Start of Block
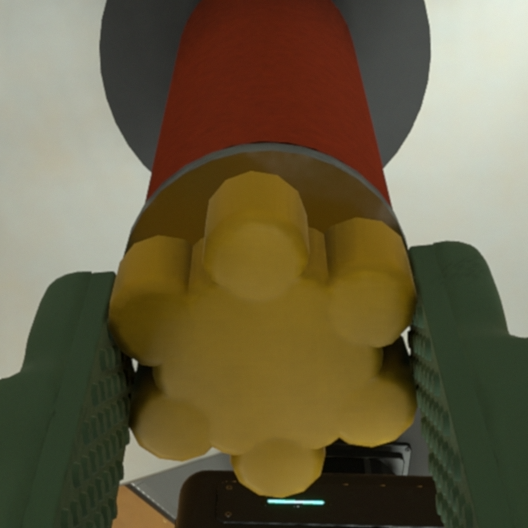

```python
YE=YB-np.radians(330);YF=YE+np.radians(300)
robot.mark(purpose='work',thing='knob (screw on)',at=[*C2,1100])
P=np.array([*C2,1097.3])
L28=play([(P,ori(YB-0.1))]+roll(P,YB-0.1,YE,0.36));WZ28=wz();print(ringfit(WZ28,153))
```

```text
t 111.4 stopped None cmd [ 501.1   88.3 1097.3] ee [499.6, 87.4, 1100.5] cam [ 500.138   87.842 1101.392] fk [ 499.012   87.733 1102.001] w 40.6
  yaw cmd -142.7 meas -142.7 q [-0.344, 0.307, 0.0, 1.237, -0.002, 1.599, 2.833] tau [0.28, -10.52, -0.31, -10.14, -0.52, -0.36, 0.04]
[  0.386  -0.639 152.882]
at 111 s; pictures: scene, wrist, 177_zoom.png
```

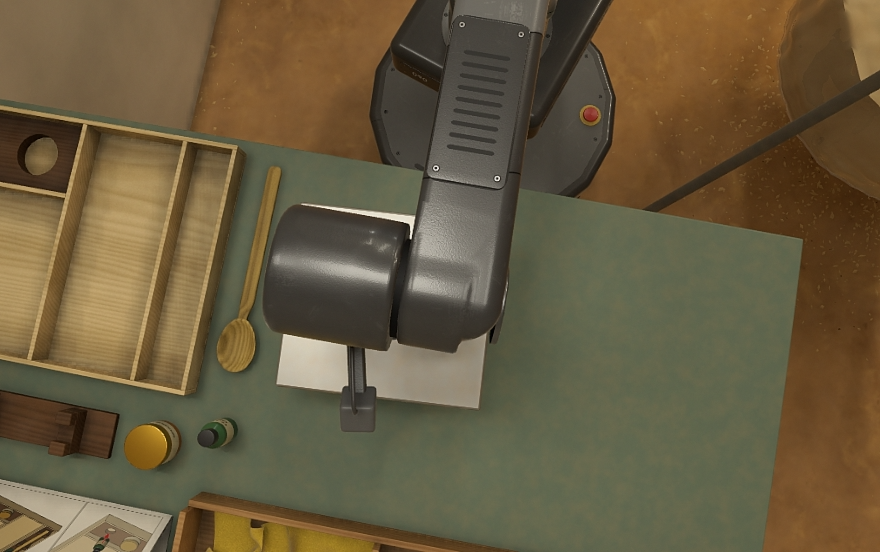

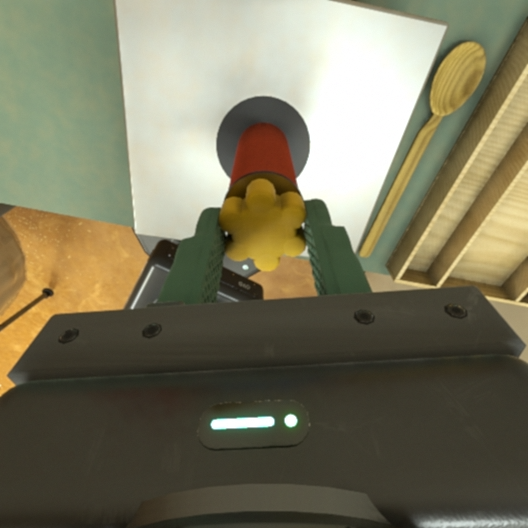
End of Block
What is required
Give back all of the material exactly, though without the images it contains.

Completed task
```python
YE=YB-np.radians(330);YF=YE+np.radians(300)
robot.mark(purpose='work',thing='knob (screw on)',at=[*C2,1100])
P=np.array([*C2,1097.3])
L28=play([(P,ori(YB-0.1))]+roll(P,YB-0.1,YE,0.36));WZ28=wz();print(ringfit(WZ28,153))
```

```text
t 111.4 stopped None cmd [ 501.1   88.3 1097.3] ee [499.6, 87.4, 1100.5] cam [ 500.138   87.842 1101.392] fk [ 499.012   87.733 1102.001] w 40.6
  yaw cmd -142.7 meas -142.7 q [-0.344, 0.307, 0.0, 1.237, -0.002, 1.599, 2.833] tau [0.28, -10.52, -0.31, -10.14, -0.52, -0.36, 0.04]
[  0.386  -0.639 152.882]
at 111 s; pictures: scene, wrist, 177_zoom.png
```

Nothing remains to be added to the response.